The Asset Monitoring Center (CMA) is a facility dedicated to continuously monitoring the field through remote visualization of equipment parameters, such as ESPs. The platform provides alerts and insights for the engineering team to act based on equipment behavior. One of the critical alerts is the increase in pump intake pressure (PIP) due to gas blockage in the pumps, which can lead to oil production losses. To address this, actions are taken to restore normal well conditions.
At the project’s outset, maintaining production involved manually adjusting the annular valves to release gas. This process required an operator to physically go to the well pad and optimize the well based on the alerted anomalous ESP behavior. However, manual valve adjustments can result in long response times due to the unavailability of personnel and the time needed to travel to the well. The field's size, logistics, and operational conditions made manual gas management inefficient. Additionally, the operator could not view or analyze any trend responses resulting from the changes.
Therefore, this project aimed to properly identify the alerted problems, develop an automated solution, and conduct field tests in the wells. A test protocol and KPIs were defined to evaluate and analyze the AGHS’s success
Digital oil field projects have been successfully implemented worldwide, demonstrating their value by reducing losses and optimizing oil production. This AGHS implementation is a prime example, featuring an autonomous system that regulates casing head pressure to achieve higher production efficiency with lower energy demand.
The project’s first stage involved problem identification, during which data was gathered to select and develop the optimum solution. Wireless pressure sensors were installed in the wells to measure casing head pressure, tubing head pressure, and flow line temperature. These sensors were connected to a gateway, linked to the ESP. The gateway acts as the system’s "brain", transmitting information and giving instructions to the skid for smooth valve operation. This setup enabled real-time monitoring from the Asset Monitoring Center.
The AGHS is designed to control valve openings precisely based on collected and analyzed data. Its components include a solar panel, radio, scanner 31000, batteries, choke gas lifting metering valve (GLMV), orifice plate flowmeter, and gas hoses. The system’s main task is to regulate the gas outlet through an automatic valve, either manually or automatically, to maintain the set point pressure.
By automatically controlling annulus pressurization, the AGHS helps manage wells with gas accumulation issues in the annulus. It stabilizes the ESP pump intake pressure (PIP) and improves pump efficiency and run life, maximizing production while maintaining safe operating ranges and avoiding gas blockages.
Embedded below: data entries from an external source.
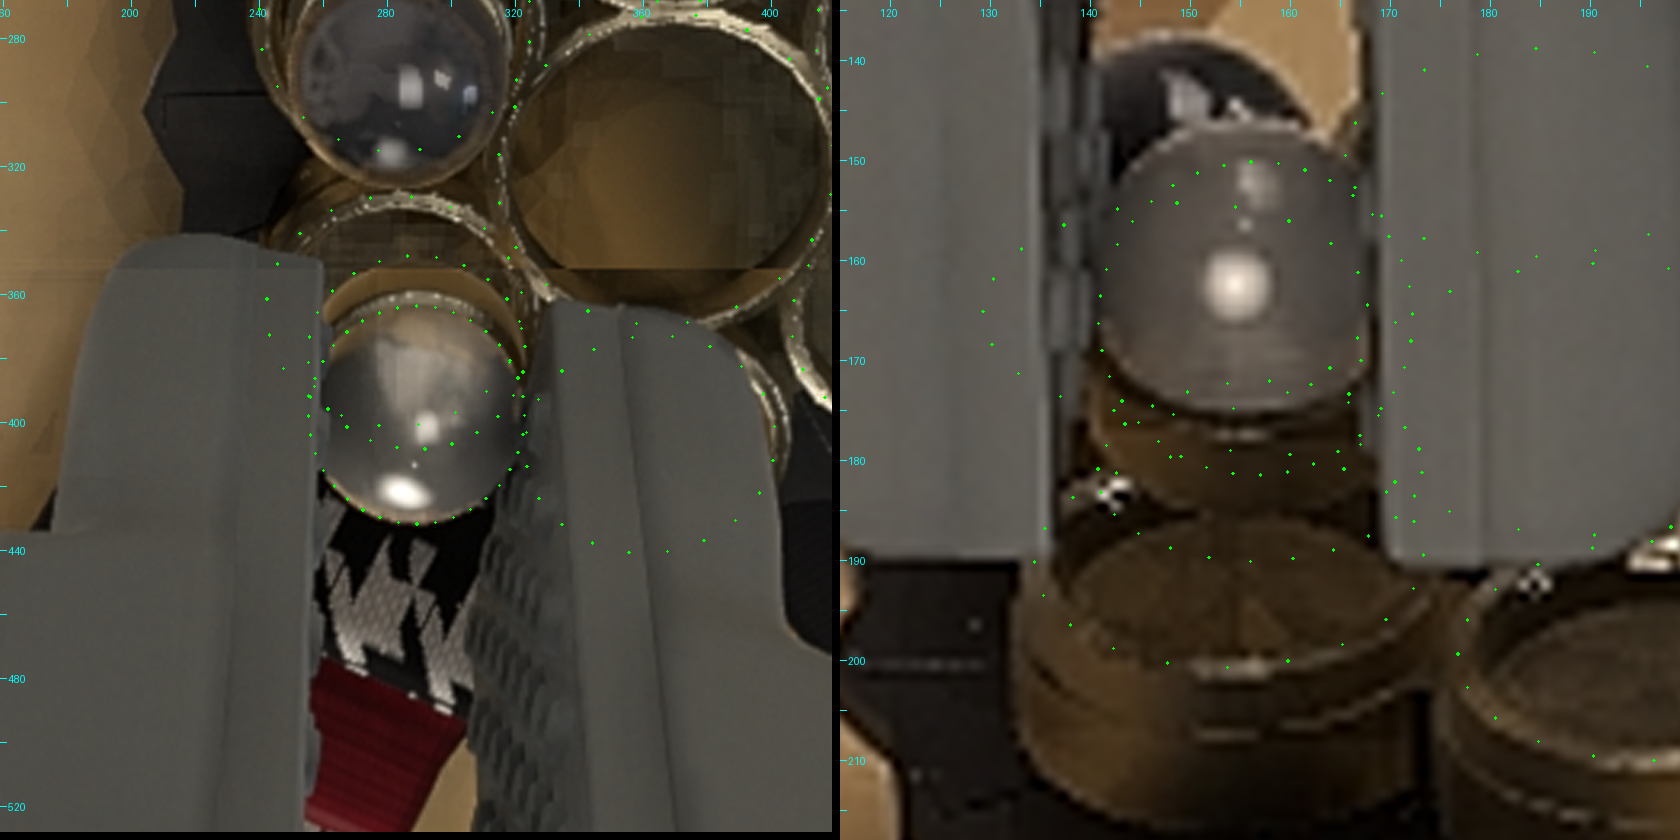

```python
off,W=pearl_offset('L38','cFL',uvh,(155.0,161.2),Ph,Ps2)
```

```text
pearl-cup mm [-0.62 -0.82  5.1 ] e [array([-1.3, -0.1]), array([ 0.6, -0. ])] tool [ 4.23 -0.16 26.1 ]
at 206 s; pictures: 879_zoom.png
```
The AGHS increased oil production in the field by reducing losses by 12% to 30% per well. It also reduced oil losses due to operational shutdowns of the ESP caused by gas-related issues. The ESP now operates more efficiently under controlled annular gas conditions, with less fluctuation of the intake pressure (+/-5%). This results in fewer cyclic loads on the ESP, minimizing potential fatigue failure and avoiding workover costs—due to fewer ESP failures caused by high temperatures, lack of fluid levels, or stuck stages.
The system enables real-time monitoring and remote actions through automation technology, increasing personnel efficiency and reducing risk exposure associated with logistics and well-area dangers. Continuous measurement with Vx™ multiphase well testing technology has helped quickly and accurately identify optimizations already implemented in wells with the AGHS.
Overall, the implementation of the AGHS has delivered significant improvements in production and operational efficiency. The production of wells increased by 7% due to the control, stabilization, and optimization provided by the gas skid. Personnel movement was reduced by 87%, and valve intervention on-site was decreased to less than 10% compared to initial levels. The variation in PIP was decreased to less than 10%, providing a better environment for ESP performance. Additionally, CO2 emissions were reduced by an average of 1.02 tons per month in 2024.